Summary
In Moser, the plaintiff claimed that as a consequence of the breach of the settlement agreement, he was entitled to the full value of the salary, benefits, and stock options he would have received absent the settlement agreement.
Summary of this case from Wang v. Ehang Holdings Ltd.Opinion
Case No. 04CV2085 JLS (WMc).
2012-12-20
Anthony J. Dain, Frederick K. Taylor, Robin L. Phillips, Procopio Cory Hargreaves & Savitch LLP, San Diego, CA, for Plaintiff. Earll M. Pott, Coughlan, Semmer, Fitch & Pott, LLP, Michael A. Attanasio, Ryan E. Blair, Cooley Godward Kronish, San Diego, CA, Jason D. Kogan, Terry W. Bird, Thomas V. Reichert, Preston H. Lim, Bird, Marella, Boxer, Wolpert, Nessim, Drooks & Lincenberg, Los Angeles, CA, for Defendant.
Anthony J. Dain, Frederick K. Taylor, Robin L. Phillips, Procopio Cory Hargreaves & Savitch LLP, San Diego, CA, for Plaintiff.Earll M. Pott, Coughlan, Semmer, Fitch & Pott, LLP, Michael A. Attanasio, Ryan E. Blair, Cooley Godward Kronish, San Diego, CA, Jason D. Kogan, Terry W. Bird, Thomas V. Reichert, Preston H. Lim, Bird, Marella, Boxer, Wolpert, Nessim, Drooks & Lincenberg, Los Angeles, CA, for Defendant.

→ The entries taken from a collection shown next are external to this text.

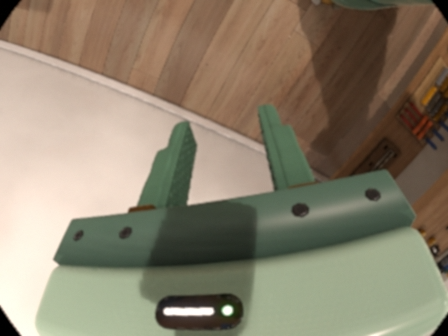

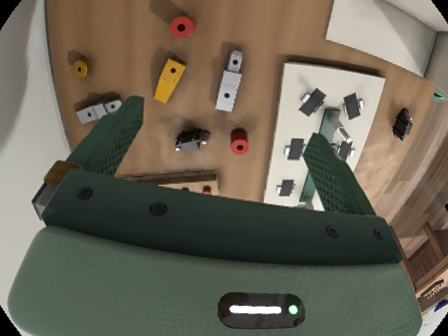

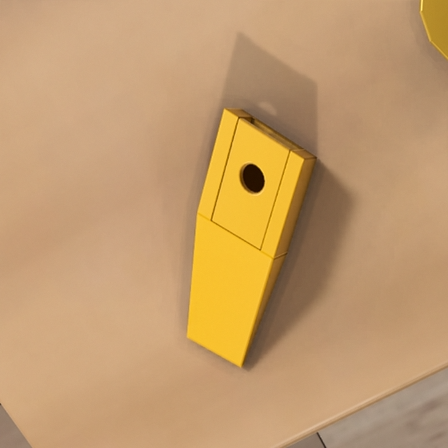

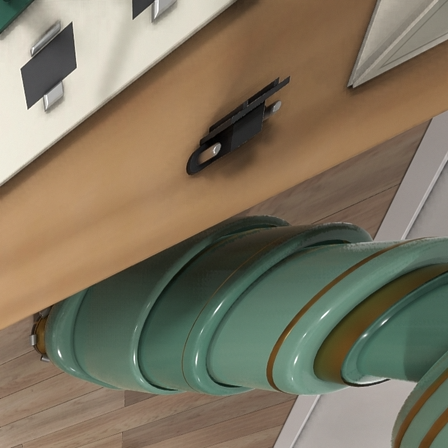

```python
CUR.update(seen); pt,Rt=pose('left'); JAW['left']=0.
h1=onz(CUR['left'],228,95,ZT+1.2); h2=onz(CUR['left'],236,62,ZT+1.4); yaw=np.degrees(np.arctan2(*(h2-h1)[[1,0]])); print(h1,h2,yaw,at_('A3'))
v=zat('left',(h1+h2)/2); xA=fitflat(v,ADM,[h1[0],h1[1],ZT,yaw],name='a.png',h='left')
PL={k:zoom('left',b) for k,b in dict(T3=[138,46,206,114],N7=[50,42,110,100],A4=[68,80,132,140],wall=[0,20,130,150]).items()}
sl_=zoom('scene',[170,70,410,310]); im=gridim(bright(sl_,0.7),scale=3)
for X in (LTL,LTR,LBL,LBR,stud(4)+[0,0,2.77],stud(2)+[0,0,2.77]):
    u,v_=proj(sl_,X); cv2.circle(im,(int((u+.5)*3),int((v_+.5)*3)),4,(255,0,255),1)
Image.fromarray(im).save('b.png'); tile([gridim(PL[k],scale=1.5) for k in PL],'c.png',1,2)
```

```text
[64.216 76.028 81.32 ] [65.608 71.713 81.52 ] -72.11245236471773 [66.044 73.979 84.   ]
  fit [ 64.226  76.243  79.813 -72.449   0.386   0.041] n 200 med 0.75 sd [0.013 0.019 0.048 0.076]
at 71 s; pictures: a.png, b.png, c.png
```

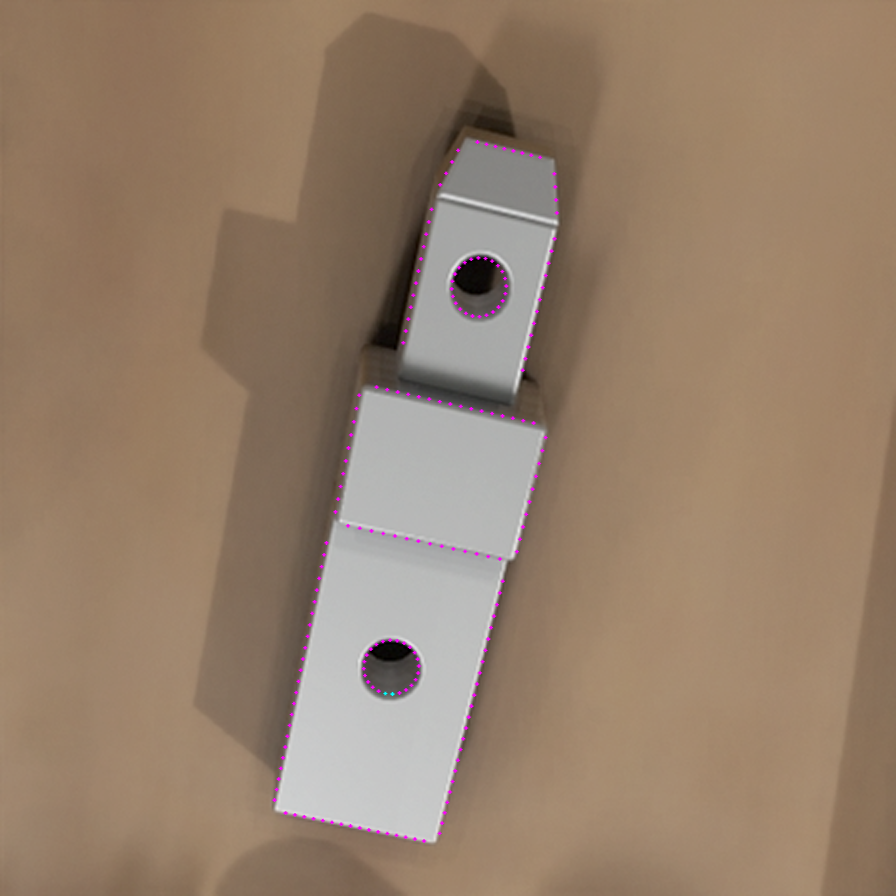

ORDER REGARDING STOCK OPTION VALUATION
, District Judge.
Presently before the Court are Defendant Encore Capital Group, Inc.'s (“Encore”) Renewed Motion to Preclude Evidence Regarding Options Valuation, (Def.'s MiL, ECF No. 441), and Plaintiff Timothy W. Moser's (“Moser”) Motion in Limine No. 1 to Preclude Evidence that the Default Date to Value Moser's Options is the Date of the Settlement Agreement, and in the Alternative, to Preclude Evidence of Prior Options Evaluations, (Pl.'s MiL, ECF No. 444). The parties contend that the Court must modify its prior ruling regarding the valuation of Moser's claim for employee stock options, which is the largest financial element in this breach of contract case. Having considered the parties' arguments and the law, the Court DENIES both motions.
1. The Parties' Arguments
Prior to the first jury trial, the Court ruled that the default date for valuing Moser's stock options must be June 21, 2002—the date that the parties entered into the Settlement Agreement. (Tr. of Status Hrg., June 4, 2012, 25–26, ECF No. 427). The Court also allowed Moser to argue an alternative valuation date to the jury by offering evidence to show that it was reasonably certain that he would have exercised his stock options on some other date. ( Id.) At trial, Moser testified that he would have exercised 17% of his options in September of 2003, and the remaining 83% of his options in January of 2005. (Declaration of Thomas V. Reichert in Support of Def.'s MiL, Ex. F, Trial Tr., June 20, 2012, 6–7, ECF No. 441). Had Moser exercised the stock options on the dates to which he testified at trial, he would have earned approximately $6,000,000. (Def.'s MiL 1, ECF No. 441).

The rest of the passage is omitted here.